Computer science class has students make malware

The University of Calgary‘s Department of Computer Science faced critical attack from security experts worldwide Monday over a course where it will teach students how to create viruses.

The course, Computer Science 599.48: Computer Viruses and Malware, taught by assistant professor John Aycock, is to focus on malicious software, or malware, such as computer viruses, worms and Trojan horses, according to its outline. Students will study malware techniques along with countermeasures and “”benevolent”” forms of malware, while touching on legal and ethical issues, and general computer and network security issues.

Although a course of this type has popped up in university curriculums in the U.S. and Europe, the University of Calgary offering is different in that course assignments will actually involve creating malware under controlled lab conditions.

Robert Vibert, a spokesperson for the Anti-Virus Information Exchange Network (AVIEN) and the Anti-Virus Information and Early Warning System (AVIEWS) and principal at Segura Solutions in Braeside, Ont., said the anti-virus community is dismayed by the approach the course is taking.

“”There is no advantage to doing this, but there are many disadvantages,”” he said.

AVIEN and AVIEWS have released a joint statement encouraging Aycock and the university to reconsider aspects of the course, including the instruction of programming malware. Instead, the organizations have encouraged instructing students on “”subject matter relating to the prevention, protection, and cure, rather than how to attack and destroy.””

While the course outline clearly states that any misuse of the lab and its protocols in regards to creating malware will result in an “”F”” grade in the course and potential civil and criminal penalties, Vibert said that as in everything, security is only as good as the weakest link.

“”There’s nothing stopping them from learning how to do it and write a slightly different virus at home. This is giving them skills that they can apply without copying anything out of the labs,”” he said.
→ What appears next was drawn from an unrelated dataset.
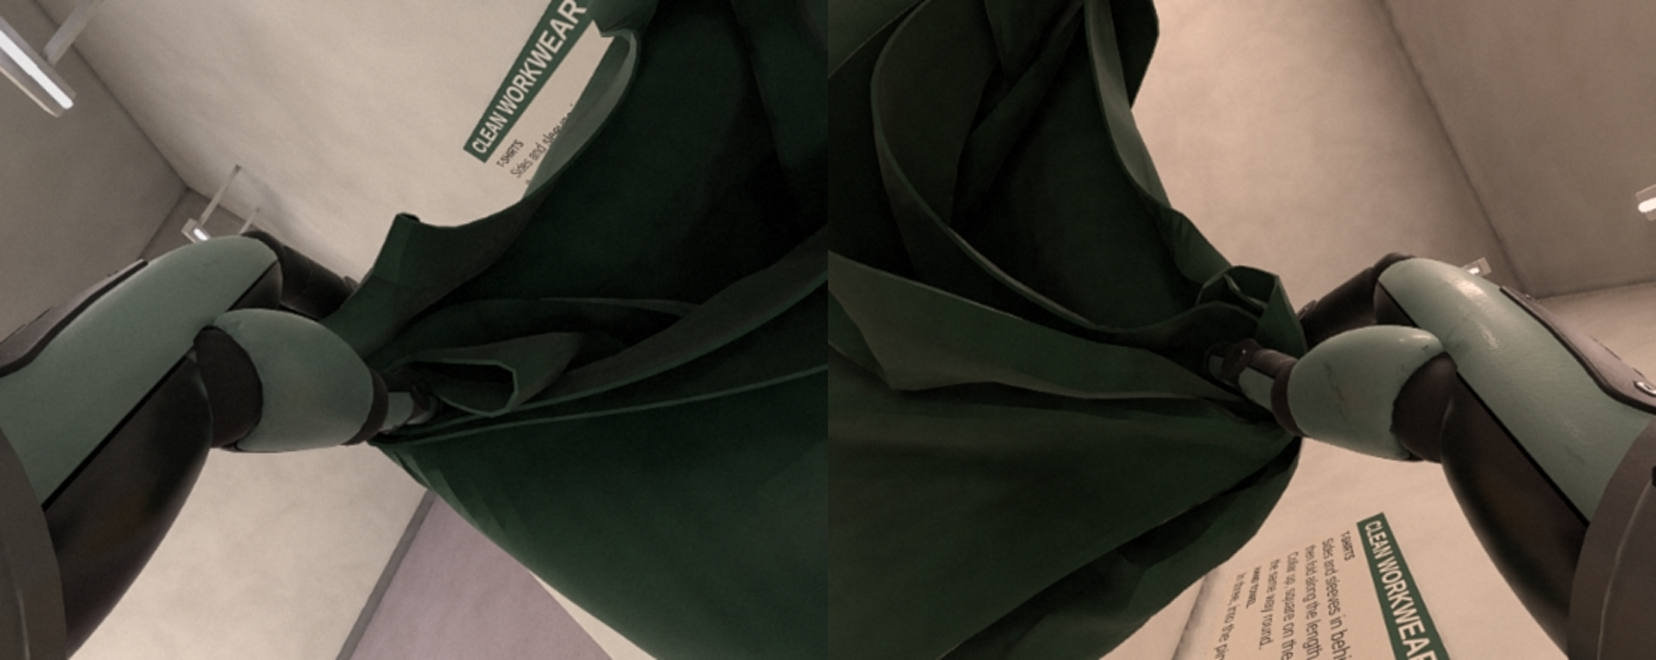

While he wouldn’t go so far as calling computer lab security an oxymoron, Vibert said that a lot of students make it a priority to get around security.

Dan Seneker, a spokesperson for the faculty of science at the University of Calgary, said that the department has been contacted by people from across the globe in an overwhelming response to the course’s announcement. He said that while the department could not issue any comments by press time, a statement would be released on Tuesday.

Rob Slade, a Vancouver-based security expert and author said that despite the ethical questions surrounding the course’s teachings, the knowledge gained would be largely useless, practically speaking.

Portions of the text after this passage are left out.